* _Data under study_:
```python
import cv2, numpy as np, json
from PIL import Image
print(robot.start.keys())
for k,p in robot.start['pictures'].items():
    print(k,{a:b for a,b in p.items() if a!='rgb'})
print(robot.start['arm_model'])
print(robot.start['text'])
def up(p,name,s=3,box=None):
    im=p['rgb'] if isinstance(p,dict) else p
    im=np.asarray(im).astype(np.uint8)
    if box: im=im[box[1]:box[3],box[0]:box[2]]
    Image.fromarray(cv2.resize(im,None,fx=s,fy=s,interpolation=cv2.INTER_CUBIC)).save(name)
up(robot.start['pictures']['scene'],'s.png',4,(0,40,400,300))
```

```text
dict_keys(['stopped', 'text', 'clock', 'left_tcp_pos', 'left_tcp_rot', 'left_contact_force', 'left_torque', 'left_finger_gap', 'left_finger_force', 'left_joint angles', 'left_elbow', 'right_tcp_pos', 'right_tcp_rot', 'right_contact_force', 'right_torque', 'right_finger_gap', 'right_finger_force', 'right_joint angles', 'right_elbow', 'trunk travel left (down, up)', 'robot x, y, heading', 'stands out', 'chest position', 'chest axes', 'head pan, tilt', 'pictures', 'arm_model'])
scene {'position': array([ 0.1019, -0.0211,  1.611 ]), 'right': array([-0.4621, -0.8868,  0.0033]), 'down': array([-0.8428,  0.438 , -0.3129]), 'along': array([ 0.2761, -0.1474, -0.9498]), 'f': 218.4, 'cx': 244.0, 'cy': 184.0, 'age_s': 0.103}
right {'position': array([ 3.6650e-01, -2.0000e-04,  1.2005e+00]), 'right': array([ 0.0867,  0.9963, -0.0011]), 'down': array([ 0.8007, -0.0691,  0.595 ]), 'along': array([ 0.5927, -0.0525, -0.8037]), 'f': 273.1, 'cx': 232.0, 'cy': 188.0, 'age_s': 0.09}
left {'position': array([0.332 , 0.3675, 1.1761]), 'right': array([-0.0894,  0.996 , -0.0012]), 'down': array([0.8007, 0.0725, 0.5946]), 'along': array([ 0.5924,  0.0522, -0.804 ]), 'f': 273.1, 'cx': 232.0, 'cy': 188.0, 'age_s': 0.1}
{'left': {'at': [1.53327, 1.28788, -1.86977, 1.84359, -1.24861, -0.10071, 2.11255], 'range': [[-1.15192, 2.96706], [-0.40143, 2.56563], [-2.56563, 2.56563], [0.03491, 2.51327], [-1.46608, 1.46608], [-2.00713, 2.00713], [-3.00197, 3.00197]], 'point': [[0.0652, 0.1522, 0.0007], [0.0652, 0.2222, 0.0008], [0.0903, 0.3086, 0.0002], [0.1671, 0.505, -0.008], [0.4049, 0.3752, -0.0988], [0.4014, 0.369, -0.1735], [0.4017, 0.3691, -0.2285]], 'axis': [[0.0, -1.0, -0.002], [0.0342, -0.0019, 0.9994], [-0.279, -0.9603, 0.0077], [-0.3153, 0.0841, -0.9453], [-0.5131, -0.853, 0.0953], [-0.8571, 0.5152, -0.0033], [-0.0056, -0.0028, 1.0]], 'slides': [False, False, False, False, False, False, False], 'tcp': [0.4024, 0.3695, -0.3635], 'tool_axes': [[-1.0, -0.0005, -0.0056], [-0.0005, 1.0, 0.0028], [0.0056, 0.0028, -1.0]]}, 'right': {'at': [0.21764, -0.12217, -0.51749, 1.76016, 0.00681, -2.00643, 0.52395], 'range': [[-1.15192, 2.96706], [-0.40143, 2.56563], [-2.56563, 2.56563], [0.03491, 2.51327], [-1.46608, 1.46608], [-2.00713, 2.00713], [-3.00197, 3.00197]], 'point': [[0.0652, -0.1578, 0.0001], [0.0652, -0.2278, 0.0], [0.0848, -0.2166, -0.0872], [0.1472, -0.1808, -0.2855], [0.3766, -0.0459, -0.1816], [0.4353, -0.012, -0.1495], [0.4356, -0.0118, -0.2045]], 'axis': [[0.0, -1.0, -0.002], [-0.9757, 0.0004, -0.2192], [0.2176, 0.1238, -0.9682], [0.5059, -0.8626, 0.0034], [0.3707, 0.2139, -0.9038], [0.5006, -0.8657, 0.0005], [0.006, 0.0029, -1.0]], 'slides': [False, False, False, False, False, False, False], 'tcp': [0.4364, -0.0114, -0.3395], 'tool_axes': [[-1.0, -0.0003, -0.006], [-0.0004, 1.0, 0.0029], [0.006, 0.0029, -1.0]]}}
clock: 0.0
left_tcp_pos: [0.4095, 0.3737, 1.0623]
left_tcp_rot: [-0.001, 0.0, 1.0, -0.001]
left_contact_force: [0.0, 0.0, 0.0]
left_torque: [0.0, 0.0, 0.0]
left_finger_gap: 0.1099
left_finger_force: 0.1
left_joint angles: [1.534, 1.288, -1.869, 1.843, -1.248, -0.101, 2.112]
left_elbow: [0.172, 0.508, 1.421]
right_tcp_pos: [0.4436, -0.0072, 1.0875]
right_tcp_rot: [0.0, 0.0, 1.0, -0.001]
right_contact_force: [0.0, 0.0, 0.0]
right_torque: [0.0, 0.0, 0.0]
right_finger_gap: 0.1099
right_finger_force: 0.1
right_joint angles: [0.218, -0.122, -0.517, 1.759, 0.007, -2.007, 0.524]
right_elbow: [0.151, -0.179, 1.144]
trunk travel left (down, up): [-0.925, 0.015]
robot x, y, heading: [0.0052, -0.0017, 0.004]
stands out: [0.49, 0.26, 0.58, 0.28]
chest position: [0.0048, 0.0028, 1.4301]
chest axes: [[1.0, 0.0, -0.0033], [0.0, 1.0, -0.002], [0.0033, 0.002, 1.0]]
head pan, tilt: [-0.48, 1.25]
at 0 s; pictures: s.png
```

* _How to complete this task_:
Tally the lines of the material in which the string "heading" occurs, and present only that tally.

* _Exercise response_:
2